Changes of vertical soil moisture conditions of a dry evergreen forest in Kampong Thom, Cambodia

Changes of soil water conditions in a soil profile were observed and estimated using a one-dimensional vertical soil water movement model for a dry evergreen forest area of Kampong Thom Province, Cambodia. The research site was in a dry evergreen forest where a meteorological observation tower had been established. Soil water matric potentials were measured at 20-, 50-, 100-, 150-, 200-, and 250-cm depths in an observation plot. Groundwater levels were observed at the site. Soil water matric potentials at each observation depth in a soil profile were simulated using a one-dimensional water movement model that was based on Richards' equation. Results of observations and simulation revealed the following. (1) The site's water-saturated zone was close to the ground surface during the rainy season. Water conditions in the unsaturated zone, which was above the groundwater level, were influenced strongly by groundwater. The groundwater level was 400 cm deep even in the dry season. The entire soil profile, from the surface to the bottom, never dried completely. (2) At the beginning of the rainy season, at the surface and subsurface depths of 20 cm and 50 cm, respectively, soil matric potentials were increased by rainfall events, which often supply water to the ground surface. Meanwhile, matric potentials at 200 and 250 cm depths were influenced directly by groundwater; they retained high potential values even during the dry season.
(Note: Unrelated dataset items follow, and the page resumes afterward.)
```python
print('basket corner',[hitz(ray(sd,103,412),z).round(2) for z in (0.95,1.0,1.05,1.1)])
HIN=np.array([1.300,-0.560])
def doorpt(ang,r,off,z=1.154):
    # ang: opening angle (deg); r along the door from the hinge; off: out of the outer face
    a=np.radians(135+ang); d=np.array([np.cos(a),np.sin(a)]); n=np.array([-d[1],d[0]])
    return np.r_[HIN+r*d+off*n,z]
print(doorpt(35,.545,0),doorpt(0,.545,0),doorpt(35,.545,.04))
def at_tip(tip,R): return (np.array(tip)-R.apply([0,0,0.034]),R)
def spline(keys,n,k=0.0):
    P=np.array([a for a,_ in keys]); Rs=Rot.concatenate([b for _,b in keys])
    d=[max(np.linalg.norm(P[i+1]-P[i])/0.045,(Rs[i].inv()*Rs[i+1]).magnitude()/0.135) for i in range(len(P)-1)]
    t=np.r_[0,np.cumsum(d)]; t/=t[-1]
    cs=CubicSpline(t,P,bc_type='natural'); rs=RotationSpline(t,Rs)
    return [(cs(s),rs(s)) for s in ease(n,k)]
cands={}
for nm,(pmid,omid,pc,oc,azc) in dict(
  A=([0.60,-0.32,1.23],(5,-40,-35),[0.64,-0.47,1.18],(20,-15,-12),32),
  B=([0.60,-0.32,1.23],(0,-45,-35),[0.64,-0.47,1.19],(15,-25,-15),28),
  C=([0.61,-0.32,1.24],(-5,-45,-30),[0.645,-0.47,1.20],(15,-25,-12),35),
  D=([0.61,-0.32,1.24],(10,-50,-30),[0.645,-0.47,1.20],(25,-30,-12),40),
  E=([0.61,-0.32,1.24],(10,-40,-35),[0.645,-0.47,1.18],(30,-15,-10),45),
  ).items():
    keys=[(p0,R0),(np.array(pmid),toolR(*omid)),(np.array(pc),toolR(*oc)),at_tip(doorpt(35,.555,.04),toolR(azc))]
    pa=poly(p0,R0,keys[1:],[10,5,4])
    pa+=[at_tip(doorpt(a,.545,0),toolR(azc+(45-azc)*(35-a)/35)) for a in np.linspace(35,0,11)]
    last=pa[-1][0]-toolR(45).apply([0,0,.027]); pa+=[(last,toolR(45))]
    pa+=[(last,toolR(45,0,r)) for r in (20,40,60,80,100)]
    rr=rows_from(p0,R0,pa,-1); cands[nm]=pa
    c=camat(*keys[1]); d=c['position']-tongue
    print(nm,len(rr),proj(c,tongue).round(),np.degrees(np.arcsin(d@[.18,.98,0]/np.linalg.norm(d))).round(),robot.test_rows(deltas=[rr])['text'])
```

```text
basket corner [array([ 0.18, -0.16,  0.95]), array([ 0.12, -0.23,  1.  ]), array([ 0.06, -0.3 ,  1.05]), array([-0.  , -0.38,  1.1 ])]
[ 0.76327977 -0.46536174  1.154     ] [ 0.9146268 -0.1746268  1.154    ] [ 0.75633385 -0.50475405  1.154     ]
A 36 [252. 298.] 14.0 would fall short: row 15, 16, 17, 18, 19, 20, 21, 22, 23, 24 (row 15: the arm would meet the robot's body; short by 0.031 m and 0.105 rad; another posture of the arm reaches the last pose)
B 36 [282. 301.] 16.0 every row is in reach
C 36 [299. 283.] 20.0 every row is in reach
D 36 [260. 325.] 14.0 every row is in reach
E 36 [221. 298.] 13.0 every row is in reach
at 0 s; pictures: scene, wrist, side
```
In the middle zone, at depths of 100 and 150cm, the soil was quite dried; the minimum matric potentials in the rainy season resembled those of the surface zone. (3) At the beginning of the dry season, matric potentials at 20- and 50-cm depths decreased because of soil water loss by transpiration of trees and evaporation from the ground surface. Matric potentials at 100- 150-, 200-, and 250-cm depths were positive because the groundwater level, which was raised to 50 cm deep during the rainy season, remained 100 cm deep during that period. (4) Soil water movement along the soil profile at the observation site was simulated using a one-dimensional vertical soil water movement model. Results of the simulation accorded well with observations of soil water conditions in both rainy and dry seasons. The model based on Richards' equation was applicable to this research area, a dry evergreen forest area.